By then I was smarter; I didn’t try to tell her everything. I just said, “I was watching the news, and they had a story on it about finding an unidentified man dead. It was my uncle, and I started to cry.”
“You’re sure this man was your uncle? How did you know, Holly?” (My name was on the chart thing at the foot of my bed, naturally.)
“Because of something he had in his pocket. They told about it on TV. It was my Uncle Herbert.”
“What did he have?”
“You’re not going to believe this,” I said, and I was sure she wasn’t.
“Try me.”
“A fake rose.”
“And that made you certain the man was your uncle?” The pen twitched on the clipboard again.
I tried to put it together for her in a way she’d believe. “In the first place, they didn’t find him just anywhere; he was found here, I think, near the parking lot of this hospital—one of the nurses came in last night and said a dead man had been found there; and later it was on TV, and they said it had been in Palestine, which it would be if it was here. He was coming to see me, I think. A rose was, well, a sort of secret signal between him and me.”
Dr. Rothschild smiled. She wasn’t pretty, but when she smiled that way she was beautiful. “I used to have a signal like that with my grandmother,” she said. “I’d wear a comb in my hair, and it meant that there was trouble at home, and she should stay or take me with her if she had to go. Usually it was Mother and Father fighting.” She stopped smiling. “So I understand. I’m sorry that your uncle’s dead, if it was your uncle.”
“You loved your grandmother,” I said. “I don’t want to fool you; I didn’t love my uncle.”
“Perhaps he loved you.”
“Yeah, maybe he did. I was scared of him, but you don’t want to hear about that. Would you do me a favor? It would make me feel a lot better, and that’s what you’re supposed to do, right? Call up the police, or wherever they have his body. Ask if he’s been identified, and if he hasn’t, tell them he’s Herbert Hollander. Say I can identify him when I get there, or if they’ll send a picture.”
Dr. Rothschild went out and came back in about five minutes with a white phone that plugged into a jack in the wall, and a phone book. It took some calling around before she reached the right party, then she said who she was and that she was calling for a patient who might be a member of the family. She put me on, and I said, “Hello, this is Holly Hollander.”

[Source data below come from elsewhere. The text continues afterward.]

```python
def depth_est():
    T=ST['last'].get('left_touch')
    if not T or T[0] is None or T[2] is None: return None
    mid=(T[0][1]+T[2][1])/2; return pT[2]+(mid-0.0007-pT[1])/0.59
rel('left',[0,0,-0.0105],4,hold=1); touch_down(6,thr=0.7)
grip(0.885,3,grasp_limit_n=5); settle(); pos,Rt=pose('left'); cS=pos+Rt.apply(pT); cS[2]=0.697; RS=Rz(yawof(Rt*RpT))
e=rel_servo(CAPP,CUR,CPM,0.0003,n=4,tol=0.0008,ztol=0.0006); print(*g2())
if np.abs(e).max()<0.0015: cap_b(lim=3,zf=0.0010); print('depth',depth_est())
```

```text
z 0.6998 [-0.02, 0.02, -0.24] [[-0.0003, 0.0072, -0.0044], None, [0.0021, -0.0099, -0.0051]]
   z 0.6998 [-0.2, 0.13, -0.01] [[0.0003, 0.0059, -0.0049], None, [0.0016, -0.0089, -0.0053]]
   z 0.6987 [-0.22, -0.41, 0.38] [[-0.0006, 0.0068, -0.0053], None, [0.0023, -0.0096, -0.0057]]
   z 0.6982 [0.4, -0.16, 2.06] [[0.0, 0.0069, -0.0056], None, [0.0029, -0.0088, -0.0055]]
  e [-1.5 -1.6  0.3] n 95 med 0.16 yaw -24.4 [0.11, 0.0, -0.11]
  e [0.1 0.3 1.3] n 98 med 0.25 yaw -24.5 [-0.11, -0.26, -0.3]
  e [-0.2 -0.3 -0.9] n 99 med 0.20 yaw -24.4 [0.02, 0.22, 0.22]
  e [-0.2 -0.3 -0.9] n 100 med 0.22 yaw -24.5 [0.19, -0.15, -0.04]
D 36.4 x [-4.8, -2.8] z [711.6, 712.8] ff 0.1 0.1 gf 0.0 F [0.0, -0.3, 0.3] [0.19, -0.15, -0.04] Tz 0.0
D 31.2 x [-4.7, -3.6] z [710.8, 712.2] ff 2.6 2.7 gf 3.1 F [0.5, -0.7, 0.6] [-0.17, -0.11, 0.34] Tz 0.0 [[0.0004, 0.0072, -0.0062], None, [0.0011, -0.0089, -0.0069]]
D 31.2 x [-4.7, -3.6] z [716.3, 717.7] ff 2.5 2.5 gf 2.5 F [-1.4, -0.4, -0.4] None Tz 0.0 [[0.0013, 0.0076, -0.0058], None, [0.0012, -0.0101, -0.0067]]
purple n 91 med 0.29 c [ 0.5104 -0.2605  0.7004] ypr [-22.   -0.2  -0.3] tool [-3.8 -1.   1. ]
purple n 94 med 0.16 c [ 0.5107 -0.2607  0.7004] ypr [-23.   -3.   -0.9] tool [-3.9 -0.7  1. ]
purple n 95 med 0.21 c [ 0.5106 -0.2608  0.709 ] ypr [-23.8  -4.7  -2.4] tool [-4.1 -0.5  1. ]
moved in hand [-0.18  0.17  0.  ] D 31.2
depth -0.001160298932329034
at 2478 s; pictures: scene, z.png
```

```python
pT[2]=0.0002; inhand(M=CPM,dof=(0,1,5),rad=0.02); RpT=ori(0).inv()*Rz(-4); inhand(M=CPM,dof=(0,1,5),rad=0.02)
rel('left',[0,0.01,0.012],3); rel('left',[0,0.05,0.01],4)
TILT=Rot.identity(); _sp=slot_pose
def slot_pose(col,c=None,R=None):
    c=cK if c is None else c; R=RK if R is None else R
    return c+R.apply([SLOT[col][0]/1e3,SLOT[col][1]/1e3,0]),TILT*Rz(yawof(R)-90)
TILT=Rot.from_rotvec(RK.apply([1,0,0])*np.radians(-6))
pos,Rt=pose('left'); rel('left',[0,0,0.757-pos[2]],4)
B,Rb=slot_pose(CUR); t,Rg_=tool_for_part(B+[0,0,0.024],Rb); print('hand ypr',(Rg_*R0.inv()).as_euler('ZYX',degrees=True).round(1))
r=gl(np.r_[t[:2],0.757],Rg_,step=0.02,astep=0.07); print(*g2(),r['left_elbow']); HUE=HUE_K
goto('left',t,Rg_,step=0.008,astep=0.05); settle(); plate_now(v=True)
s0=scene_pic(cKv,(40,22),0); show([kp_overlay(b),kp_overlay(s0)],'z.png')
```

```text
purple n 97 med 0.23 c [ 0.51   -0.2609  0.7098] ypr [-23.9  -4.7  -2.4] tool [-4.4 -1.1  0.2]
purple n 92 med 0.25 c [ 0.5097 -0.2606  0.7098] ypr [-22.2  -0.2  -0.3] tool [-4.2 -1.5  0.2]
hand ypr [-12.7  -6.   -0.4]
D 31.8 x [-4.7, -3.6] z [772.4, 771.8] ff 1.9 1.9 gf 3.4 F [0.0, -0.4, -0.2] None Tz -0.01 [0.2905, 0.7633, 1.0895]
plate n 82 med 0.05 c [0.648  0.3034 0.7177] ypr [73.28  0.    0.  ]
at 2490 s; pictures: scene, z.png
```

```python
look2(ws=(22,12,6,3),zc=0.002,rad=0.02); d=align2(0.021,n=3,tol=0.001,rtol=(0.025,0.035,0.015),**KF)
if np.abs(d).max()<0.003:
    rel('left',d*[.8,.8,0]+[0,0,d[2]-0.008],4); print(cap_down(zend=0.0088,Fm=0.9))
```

“Detective Corning. Wait a minute.” I could hear papers rattle. “You’re the man’s niece?” (He didn’t say dead man’s.)
“Yes. How’d you know?”
“A guy identified him last night. He said he had a brother named George Henry Hollander, and a niece. You don’t sound like George Henry.”
“That would have been Aladdin Blue.”
“That’s the name. Listen, Miss Hollander, you wouldn’t know where he picked up a paper rose, would you?”
I said I didn’t have any idea, but that you could buy them in novelty shops.
“Sure. Listen, your uncle was, ah …”
“Emotionally shaken or something. I think that’s what they say.” I gave Doc Rothschild a look.
“Right. Miss Hollander, we traced him back to the place he got loose from—”
(Sure you did. Aladdin Blue told you.)
“That was probably why he didn’t have a watch or a wallet on him, or much money. Sometimes a mugger gets sore when the victim doesn’t have a lot of money, and that might’ve been why he was shot. Just the same, we wondered about the rose.”